When I was Done Dying, Titanik
When I Was Done Dying is a quiet manifesto by Shia Conlon and Minjee Hwang Kim on what happens when the heavy days and nights are more or less over; for when you realise the nightmare isn’t real, you can just get up, shake it off.
Both Conlon and Kim come from religious backgrounds: Conlon from Irish Catholic and Kim from Korean Buddhist. Over the past years, they have worked both separately and collaboratively on projects exploring faith, trauma, and growing up in patriarchal landscapes. For When I Was Done Dying, Conlon and Kim further their collaborative practice by traversing non-linear time, dreaming, and death.
Shia Conlon explores this from a queer-transgender perspective, creating a series of sculptural interventions. These works act as portals into early childhood and heavy teenage days to conjure moments where one might have first encountered power structures such as religion, the family, gender, or sexuality. Conlon proposes that as victims, survivors, or simply humans, we all experience moments where something overpowers us. We might need to rest, surrender, or shut down. These portals aim to ask; what do we do when we’re ready to reemerge? Where can we go from there?
Minjee Hwang Kim revisits the disquieting memories of both collective and personal trauma through somewhat childlike snippets: sinking ferry, collapsing bridge, crumbling family. Those moments where people have died and cried are not explicitly present in the work. Instead, they exist as shadows and fogs, the immaterial encircling us, perhaps to haunt, perhaps to remind ourselves of the fragility of life and to keep us company on this journey alone.
Shia Conlon is an artist and writer currently based in Helsinki. Much of his work has been centered around marginalized voices and about growing up in the landscape of working class Catholic Ireland. His art has been written about in PHMuseum, The New York Times, i-D, Dazed and Confused and Huffington Post UK & US. His writing has been published in Mustekala, NO NIIN, Astra, Zelda, Pilot Press Modern Queer Poets, 14poems & Oroboro. His current research is focused on non-linear time, trans representation, archives, language, and memory.
Minjee Hwang Kim is a visual artist from Seoul based in Helsinki.
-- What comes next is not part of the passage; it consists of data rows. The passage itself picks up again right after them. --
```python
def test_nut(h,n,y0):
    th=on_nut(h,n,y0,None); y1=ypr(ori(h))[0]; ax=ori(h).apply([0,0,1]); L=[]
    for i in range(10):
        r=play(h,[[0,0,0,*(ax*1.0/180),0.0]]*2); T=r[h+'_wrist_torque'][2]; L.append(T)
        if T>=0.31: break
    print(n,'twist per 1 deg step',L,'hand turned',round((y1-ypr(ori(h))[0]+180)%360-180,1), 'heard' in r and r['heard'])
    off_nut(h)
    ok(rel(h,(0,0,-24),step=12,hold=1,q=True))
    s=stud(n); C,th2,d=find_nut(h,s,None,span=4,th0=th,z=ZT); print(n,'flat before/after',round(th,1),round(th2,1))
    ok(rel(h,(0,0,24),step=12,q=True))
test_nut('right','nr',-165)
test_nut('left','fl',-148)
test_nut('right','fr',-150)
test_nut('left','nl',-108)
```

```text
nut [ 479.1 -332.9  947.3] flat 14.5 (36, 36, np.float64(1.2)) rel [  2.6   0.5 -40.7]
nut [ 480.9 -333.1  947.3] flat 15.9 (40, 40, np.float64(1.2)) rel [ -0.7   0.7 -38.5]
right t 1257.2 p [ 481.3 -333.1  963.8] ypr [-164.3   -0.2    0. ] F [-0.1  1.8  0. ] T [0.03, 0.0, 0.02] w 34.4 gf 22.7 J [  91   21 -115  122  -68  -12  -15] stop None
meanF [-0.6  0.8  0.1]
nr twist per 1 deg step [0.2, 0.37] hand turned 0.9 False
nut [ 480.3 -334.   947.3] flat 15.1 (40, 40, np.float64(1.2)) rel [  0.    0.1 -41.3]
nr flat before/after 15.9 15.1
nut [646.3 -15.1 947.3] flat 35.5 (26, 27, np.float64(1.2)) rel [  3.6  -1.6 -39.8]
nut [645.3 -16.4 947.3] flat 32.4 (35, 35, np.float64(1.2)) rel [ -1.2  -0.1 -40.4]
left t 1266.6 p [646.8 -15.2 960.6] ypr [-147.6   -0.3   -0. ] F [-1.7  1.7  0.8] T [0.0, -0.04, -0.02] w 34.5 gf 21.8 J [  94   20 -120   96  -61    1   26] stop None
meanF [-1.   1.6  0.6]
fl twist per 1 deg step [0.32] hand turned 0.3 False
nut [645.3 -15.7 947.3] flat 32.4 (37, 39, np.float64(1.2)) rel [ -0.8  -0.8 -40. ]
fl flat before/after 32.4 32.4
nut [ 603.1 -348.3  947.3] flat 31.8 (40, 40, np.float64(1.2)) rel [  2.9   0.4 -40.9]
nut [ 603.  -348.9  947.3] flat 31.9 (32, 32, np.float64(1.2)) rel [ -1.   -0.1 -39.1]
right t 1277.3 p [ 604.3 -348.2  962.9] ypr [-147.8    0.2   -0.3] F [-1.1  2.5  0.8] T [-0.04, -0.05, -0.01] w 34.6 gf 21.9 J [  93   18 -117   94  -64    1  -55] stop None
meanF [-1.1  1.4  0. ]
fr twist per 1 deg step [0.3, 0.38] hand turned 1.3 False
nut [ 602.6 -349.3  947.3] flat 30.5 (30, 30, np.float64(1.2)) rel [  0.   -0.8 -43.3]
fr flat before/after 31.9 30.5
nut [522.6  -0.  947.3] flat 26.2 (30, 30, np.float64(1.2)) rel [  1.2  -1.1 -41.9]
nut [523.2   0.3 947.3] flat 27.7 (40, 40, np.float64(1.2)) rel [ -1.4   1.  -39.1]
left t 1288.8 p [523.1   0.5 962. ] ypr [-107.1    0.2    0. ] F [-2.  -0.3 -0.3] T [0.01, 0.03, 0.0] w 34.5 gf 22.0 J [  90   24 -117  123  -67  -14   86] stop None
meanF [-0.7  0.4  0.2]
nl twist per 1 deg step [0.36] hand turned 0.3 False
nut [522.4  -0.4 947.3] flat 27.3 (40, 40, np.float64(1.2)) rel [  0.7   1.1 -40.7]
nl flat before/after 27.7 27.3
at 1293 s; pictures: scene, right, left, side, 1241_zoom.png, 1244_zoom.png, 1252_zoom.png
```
Her artistic interest lies in placement in both the physical and psychological sense. In her works, she explores looping time, warping space, and contradictions of belonging between the Buddhist-circular universe and the Christian-linear universe. Kim’s works have been shown in multiple solo and group shows in Helsinki, Seoul, New York, and online platforms. Kim holds a BFA in Fine Arts from the Korea National University of Arts and an MFA in Painting from the Academy of Fine Arts of Uniarts Helsinki.
The work of artists has been supported by Kone Foundation, Taike, Finnish Cultural Foundation, The Paulo Foundation and Finnish Art Society.